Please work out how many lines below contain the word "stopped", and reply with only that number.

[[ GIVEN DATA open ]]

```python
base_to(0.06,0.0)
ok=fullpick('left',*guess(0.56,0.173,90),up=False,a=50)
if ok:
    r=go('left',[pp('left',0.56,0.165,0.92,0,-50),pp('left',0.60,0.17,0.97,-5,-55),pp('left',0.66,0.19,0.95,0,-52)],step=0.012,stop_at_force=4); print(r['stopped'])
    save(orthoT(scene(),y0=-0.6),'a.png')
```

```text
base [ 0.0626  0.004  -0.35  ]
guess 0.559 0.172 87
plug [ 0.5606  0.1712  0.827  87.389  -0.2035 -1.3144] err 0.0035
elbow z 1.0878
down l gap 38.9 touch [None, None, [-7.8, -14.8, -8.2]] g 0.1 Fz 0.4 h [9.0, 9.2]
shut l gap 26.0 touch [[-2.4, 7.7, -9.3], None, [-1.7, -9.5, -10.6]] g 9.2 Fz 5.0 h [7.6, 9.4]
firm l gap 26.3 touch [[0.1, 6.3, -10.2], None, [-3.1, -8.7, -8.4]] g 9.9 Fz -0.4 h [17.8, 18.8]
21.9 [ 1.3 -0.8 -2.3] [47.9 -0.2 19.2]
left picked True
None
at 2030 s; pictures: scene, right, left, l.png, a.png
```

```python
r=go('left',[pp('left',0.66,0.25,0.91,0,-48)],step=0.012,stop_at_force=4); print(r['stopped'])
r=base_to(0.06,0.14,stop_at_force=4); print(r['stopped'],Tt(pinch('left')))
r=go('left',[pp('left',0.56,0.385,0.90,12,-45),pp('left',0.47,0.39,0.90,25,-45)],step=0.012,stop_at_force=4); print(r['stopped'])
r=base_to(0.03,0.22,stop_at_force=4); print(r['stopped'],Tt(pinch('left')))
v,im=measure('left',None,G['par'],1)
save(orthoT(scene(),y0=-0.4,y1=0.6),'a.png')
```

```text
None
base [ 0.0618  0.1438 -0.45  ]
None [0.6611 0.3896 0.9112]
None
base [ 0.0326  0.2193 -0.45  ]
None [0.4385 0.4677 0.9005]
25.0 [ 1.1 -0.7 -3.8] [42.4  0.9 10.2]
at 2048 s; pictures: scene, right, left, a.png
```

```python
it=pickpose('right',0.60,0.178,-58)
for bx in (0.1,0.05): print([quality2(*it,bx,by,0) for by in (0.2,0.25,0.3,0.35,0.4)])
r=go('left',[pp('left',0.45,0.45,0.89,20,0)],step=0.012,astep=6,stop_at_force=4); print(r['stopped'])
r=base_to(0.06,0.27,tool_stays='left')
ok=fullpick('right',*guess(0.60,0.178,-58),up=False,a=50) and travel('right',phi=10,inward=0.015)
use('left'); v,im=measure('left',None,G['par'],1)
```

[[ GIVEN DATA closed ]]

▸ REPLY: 6